In another dream, he was hiking in the hills when he chanced upon a wayside chapel. He went in and saw a yogi in deep meditation. When he came closer, he realized that the yogi had his own face; the yogi was himself. He then awoke with the following thought (Memories, Dreams, Reflections, page 355): "'Aha, so he is the one who is meditating me. He has a dream, and I am it.' I knew that when he awakened, I would no longer be." Yet, when the yogi awoke, on 6 June 1961, Jung's body was left behind in our empirical world. Who was meditating that into existence?
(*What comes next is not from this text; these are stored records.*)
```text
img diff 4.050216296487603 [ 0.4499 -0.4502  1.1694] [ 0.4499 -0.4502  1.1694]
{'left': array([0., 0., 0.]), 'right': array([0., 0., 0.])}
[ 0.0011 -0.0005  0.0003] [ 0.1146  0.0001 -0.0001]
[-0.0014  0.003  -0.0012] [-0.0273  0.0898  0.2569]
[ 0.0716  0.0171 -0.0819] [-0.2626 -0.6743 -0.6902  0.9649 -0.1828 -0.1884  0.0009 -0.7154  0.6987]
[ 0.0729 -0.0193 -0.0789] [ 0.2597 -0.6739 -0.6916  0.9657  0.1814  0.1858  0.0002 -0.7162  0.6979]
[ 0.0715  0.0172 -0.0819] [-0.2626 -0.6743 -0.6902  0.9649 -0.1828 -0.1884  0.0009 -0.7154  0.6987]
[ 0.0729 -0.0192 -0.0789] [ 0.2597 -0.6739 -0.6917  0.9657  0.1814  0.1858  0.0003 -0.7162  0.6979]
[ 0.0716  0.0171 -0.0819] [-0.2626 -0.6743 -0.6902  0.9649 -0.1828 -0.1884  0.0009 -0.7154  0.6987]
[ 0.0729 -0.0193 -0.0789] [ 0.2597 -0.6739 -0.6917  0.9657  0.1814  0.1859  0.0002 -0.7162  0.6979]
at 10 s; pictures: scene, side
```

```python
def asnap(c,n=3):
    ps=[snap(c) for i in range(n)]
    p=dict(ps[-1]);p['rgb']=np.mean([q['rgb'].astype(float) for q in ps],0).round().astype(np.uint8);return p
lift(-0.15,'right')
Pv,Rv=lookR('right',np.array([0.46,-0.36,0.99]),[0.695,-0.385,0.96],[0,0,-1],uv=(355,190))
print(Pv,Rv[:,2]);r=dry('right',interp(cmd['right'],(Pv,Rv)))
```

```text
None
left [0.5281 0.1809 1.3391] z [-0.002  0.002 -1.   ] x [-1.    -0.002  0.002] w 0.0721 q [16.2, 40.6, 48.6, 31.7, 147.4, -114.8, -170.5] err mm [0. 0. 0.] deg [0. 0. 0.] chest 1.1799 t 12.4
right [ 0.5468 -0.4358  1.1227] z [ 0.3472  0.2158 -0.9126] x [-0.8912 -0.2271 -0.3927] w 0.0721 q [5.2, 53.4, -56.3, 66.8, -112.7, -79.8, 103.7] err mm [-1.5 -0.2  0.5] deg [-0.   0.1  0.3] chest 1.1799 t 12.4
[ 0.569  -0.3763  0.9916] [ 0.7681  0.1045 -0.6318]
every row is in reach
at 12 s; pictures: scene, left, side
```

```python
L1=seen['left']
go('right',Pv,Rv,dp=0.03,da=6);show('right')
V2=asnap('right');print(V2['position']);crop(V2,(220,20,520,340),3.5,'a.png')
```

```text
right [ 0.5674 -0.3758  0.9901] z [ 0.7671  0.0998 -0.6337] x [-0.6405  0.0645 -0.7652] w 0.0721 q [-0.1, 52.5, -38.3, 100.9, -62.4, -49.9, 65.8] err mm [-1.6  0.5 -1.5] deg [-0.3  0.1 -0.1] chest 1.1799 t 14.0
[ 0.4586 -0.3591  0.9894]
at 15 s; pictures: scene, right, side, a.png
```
Alan Watts explained the underlying intuition here in a very cogent and concise manner. He wrote in The Book On the Taboo Against Knowing Who You Are, page 79: "The death of the individual is not disconnection but simply withdrawal. The corpse is like a footprint or an echo  the dissolving trace of something the Self has ceased to do." Watts is right on. Yet, his explanation leaves one question open: If the corpse is an echo of something the Self is no longer imagining, where is it echoing? What is the medium where the dissolving traces of an image no longer imagined still reverberate?

Perhaps it reverberates in the minds of those still in the dream. You see, when many minds (in the sense of many points-of-view of Mind) contribute to a collective dream, the images being dreamed-up acquire a special kind of 'momentum' associated to their sharing across minds, as I discussed in Dreamed up Reality; they seem to gain a life of their own, independent of any individual mind. Such momentum prevents sudden discontinuities from arising in the dreamed-up storyline. This may actually explain why the 'puffing' of things in and out of existence only happens at the microscopic, quantum level – well-away from our conscious awareness  and not at the level of tables, chairs, and people. So when a person's Self stops imagining the person's body, the image of the body persists as an echo in the minds of all other people still partaking in the collective dream of physical reality, so there is continuity in their storylines. Still, as any echo, the body image dies out slowly but inexorably, for its main sustaining force  the coherence continuously imparted on it by the imagination of its own Self – has withdrawn, leaving the body image at the mercy of entropy.

As an image, the corpse is part of those who stay, not of the one who departed.